By Rob Mahoney
April 11, 2014

Greg Smith (left) is a Rocket no more. (Sam Forencich/NBAE via Getty Images)Greg Smith (left) is a Rocket no more. (Sam Forencich/NBAE via Getty Images)

The end of the NBA's regular season doesn't typically offer much in the way of player movement intrigue, but the Rockets made a notable move on Thursday with the release of injured big man Greg Smith. A knee injury and subsequent surgery kept Smith out of the lineup for all but 11 games this season -- an unfortunate turn for both a Houston team at times light on backup bigs and a 23-year-old prospect in the midst of a contract year. Smith climbed into a regular role with the Rockets last season by way of his power finishing and competitive rebounding, though he had nothing more to offer this year as his rehabilitation coincided with Houston's impending playoff run.

On Twitter, Rockets GM Daryl Morey reflected on the move:

The Rockets' focus, though, is clearly fixed on the matter at hand. They've signed the mammoth Dexter Pittman to fill Smith's vacated roster spot for the sake of postseason depth. In basketball terms, this is an unequivocal downgrade; Pittman's sheer size allows him to be a more viable post player than Smith, but he still isn't as effective around the basket overall, doesn't rebound as well and does little more than take up space defensively. Yet because he is healthy and Smith is not, Pittman can give today's Rockets a bit more security through their playoff run. The need for that security is heightened with Dwight Howard nursing an ankle strain, apparently to such a degree that Houston would waive a perfectly useful player to address it.

Still, it's hard to imagine a scenario in which Pittman really makes a discernible difference for Houston. He's a large body to throw in the way of some opposing big man, though even in Pittman's most favorable matchups it might behoove the Rockets to play smaller and more flexibly as a counter. By signing Pittman the Rockets at least have the option to trot out another conventional center if need be, though the conditions leading to that need would seem to dwarf his potential contributions.
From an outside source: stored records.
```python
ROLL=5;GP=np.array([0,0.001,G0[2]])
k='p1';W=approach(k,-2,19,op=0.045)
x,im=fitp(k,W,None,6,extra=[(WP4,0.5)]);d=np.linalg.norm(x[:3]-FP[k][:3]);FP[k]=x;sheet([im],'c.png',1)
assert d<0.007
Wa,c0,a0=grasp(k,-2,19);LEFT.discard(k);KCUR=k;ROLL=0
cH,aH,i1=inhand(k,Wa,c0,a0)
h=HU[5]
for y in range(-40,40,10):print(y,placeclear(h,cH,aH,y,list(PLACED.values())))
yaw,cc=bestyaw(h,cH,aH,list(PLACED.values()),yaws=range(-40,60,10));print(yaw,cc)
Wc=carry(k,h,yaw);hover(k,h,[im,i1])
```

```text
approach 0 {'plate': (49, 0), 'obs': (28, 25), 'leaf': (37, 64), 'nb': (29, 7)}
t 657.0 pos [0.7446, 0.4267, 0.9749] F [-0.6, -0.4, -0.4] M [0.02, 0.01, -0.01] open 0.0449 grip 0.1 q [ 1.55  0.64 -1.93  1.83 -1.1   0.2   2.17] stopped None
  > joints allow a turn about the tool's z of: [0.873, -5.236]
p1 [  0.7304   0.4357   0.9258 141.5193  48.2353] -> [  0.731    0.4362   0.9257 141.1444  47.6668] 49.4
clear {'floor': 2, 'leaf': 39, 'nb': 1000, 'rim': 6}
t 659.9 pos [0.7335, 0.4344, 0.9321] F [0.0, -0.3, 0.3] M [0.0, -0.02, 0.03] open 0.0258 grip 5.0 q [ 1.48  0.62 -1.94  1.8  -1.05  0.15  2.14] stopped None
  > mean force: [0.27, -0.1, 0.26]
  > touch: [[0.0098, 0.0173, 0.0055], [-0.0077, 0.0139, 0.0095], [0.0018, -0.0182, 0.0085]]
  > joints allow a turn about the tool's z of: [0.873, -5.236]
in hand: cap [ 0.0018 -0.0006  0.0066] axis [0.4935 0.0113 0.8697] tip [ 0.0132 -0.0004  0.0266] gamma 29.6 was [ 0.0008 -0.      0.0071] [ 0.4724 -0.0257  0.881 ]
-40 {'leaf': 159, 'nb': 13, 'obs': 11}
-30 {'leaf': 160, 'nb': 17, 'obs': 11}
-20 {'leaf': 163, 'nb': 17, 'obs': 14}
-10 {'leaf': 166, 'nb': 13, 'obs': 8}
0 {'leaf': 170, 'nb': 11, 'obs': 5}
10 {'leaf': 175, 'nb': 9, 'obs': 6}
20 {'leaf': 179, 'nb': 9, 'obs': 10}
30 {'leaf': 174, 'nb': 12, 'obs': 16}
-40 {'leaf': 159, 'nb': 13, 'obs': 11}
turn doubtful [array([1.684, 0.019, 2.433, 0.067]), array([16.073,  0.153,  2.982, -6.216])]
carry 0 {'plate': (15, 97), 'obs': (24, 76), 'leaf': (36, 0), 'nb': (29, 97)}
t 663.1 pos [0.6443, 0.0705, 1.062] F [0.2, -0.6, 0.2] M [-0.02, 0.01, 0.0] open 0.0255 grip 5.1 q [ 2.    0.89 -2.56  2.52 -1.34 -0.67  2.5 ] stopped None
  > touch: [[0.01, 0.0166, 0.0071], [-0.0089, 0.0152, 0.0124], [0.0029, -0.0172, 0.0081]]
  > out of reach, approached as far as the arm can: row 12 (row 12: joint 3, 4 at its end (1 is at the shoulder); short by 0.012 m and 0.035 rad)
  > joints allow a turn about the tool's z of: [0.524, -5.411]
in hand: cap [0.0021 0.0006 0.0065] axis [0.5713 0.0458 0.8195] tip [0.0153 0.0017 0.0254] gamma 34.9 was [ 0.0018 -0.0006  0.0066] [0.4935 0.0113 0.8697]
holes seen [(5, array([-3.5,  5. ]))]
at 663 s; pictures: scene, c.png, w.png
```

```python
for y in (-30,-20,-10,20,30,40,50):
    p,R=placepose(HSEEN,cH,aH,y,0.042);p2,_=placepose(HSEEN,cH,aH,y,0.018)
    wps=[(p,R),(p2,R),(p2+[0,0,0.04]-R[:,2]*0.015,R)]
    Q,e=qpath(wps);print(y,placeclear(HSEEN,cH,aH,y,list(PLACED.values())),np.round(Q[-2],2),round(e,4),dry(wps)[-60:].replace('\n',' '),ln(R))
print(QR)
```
Keeping Smith, on the other hand, might not have served any purpose this season, but it would have allowed Houston to retain his Bird rights -- thereby protecting the Rockets through Smith's restricted free agency. Had Houston gone that route, any formal offer Smith received this summer would have been subject to the Rockets' ability to match its terms. In a sense, Smith could only leave in free agency with Houston's consent -- a privilege that could well have paved the way for his re-signing with the Rockets.

That possibility is all but off the table now that Smith has been released, especially since it is a virtual certainty that Smith will soon be claimed off waivers. The waiver process in the NBA is essentially an agreement to pick up responsibility for a prematurely terminated contract where the previous team left off; the terms of the deal remain unchanged in salary and specifics, which in some cases can make a waiver claim cost-prohibitive. No team jumped at the opportunity, for instance, to pay Glen Davis $6.6 million next season after he was cut loose by the Magic. Smith is a very different case in that he makes only the minimum salary and is a more useful player than most fringe types released around this time of year.

Rarely do we see so useful a big man thrown to the scrap heap. If nothing else, Smith has proven his worth as an NBA rotation player through his work as a catch-and-finish option and an active defender -- the combination of which doesn't often come at such an affordable price. Some other NBA team (likely a losing one, as lesser record determines waiver priority) will recognize that and pick Smith up in short order, if only for the easier track through Smith's upcoming free agency.